Viterbo – Traffico illegale di anabolizzanti e stupefacenti, perquisizioni anche nella Tuscia da parte dei Nas.
Indagati quattro body builder di fama internazionale.
Dalle prime ore di stamane i carabinieri dei nas di Perugia, Roma, Firenze, Ancona, Genova, Milano, Bologna, Latina, Livorno, Parma, Pescara e Viterbo con i colleghi dell’arma territoriale stanno eseguendo in molte province italiane, 34 decreti di perquisizione emessi dalla Procura della Repubblica di Perugia nei confronti di quattro noti body-builder di fama internazionale.
Sono indagati per traffico illegale di farmaci anabolizzanti e stupefacenti.
Dalle prime luci dell’alba, sono oltre duecento i carabinieri dei Nas impegnati nell’eseguire a Perugia, Terni, Massa, La Spezia, Roma, Bologna e Milano che stanno eseguendo decreti di perquisizione nei confronto di quattro indagati, ritenuti responsabili di associazione a delinquere finalizzata alla compravendita illegale e cessione di farmaci anabolizzanti e stupefacenti.

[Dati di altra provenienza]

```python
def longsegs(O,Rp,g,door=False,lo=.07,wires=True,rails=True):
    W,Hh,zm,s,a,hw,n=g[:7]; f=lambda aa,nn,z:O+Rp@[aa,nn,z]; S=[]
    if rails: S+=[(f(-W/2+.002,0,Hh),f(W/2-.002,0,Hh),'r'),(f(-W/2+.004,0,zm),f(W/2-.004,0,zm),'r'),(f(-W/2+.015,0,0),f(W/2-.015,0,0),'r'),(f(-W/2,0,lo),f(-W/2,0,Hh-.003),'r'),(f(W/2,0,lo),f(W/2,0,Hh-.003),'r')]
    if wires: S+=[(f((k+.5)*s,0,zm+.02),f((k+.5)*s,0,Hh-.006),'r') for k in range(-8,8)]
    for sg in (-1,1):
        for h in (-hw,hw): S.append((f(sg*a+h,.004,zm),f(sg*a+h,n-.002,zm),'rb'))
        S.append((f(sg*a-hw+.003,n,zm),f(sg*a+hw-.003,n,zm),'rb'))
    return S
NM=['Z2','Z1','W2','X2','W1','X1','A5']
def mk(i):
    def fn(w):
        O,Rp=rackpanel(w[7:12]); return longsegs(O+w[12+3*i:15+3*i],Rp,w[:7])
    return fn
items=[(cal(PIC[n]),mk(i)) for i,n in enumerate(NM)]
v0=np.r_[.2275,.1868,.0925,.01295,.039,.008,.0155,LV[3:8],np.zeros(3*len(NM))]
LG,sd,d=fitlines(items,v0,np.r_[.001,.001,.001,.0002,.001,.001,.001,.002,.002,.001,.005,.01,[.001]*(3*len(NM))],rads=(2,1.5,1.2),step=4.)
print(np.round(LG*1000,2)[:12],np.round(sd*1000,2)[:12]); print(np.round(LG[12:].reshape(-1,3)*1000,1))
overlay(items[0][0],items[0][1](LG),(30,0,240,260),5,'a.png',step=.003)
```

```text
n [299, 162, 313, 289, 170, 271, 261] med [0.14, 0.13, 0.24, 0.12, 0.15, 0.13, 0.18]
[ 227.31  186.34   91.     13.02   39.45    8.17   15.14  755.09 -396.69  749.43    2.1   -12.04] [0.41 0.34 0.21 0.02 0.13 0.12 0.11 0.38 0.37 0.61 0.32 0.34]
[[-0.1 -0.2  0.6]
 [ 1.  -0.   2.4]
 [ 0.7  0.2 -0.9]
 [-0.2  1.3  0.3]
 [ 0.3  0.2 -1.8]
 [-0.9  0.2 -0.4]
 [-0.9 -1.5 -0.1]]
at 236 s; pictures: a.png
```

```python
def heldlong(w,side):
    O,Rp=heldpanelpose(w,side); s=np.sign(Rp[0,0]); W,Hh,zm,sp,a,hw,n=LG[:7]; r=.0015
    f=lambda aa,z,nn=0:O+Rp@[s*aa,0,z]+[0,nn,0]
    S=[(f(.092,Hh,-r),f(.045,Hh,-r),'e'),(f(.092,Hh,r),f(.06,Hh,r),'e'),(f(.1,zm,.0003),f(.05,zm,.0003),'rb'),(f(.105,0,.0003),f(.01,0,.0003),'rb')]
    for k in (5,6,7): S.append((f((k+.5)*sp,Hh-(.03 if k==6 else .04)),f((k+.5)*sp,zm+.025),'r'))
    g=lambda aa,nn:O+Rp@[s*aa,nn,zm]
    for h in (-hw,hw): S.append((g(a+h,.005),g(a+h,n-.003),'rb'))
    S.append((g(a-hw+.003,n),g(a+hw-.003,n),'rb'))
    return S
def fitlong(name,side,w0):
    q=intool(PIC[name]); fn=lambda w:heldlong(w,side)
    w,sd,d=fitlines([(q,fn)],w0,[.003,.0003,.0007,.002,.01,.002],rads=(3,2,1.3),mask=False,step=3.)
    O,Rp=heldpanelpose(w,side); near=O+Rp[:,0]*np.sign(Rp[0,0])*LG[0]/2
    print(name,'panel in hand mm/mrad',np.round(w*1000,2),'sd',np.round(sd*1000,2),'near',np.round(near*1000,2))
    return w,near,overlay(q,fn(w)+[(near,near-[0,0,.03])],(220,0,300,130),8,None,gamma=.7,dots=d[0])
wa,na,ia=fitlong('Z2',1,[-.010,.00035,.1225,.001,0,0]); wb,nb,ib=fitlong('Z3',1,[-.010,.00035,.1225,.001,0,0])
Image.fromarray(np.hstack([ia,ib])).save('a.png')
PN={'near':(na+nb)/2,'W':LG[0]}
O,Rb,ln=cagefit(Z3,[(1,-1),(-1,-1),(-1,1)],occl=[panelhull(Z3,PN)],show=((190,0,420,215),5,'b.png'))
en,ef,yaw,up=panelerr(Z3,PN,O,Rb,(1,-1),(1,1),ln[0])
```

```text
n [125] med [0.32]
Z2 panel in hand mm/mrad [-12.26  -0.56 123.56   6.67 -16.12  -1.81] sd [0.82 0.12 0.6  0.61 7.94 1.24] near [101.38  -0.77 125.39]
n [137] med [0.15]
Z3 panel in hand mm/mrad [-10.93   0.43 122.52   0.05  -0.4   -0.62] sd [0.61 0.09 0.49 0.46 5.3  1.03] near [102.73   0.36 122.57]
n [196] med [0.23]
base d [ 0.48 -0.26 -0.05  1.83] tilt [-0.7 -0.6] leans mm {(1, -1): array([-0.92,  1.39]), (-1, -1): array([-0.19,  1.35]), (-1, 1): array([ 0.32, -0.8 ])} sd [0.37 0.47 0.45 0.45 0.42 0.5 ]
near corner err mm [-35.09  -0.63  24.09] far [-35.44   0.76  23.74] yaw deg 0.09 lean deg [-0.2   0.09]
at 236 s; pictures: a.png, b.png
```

A Spoleto i carabinieri hanno scoperto un garage con all’interno migliaia di confezioni di anabolizzanti e stupefacenti, che sarebbero state nella disponibilità, secondo gli investigatori, di un body builder arrestato.
Il traffico, a quanto accertato dai militari, sarebbe stato gestito da quattro noti body builders e preparatori di fama internazionale. Due residenti a Perugia e due a Massa.
Tramite internet o farmacie, reperivano anabolizzanti e stupefacenti, per poi cederli ad atleti.
I farmaci favorivano la crescita della massa muscolare, ma come sottolienano i Nas, hanno conseguenze anche gravi sulla salute, dall’acne alla ginecomastia, ritenzione idrica, malattie cardiovascolari, fino a patologie tumorali e impotenza.
Rinvenute, durante le 34 perquisizioni, oltre quattromila pasticche, mille fiale e migliaia di confezioni medicinali ad azione anabolizzante.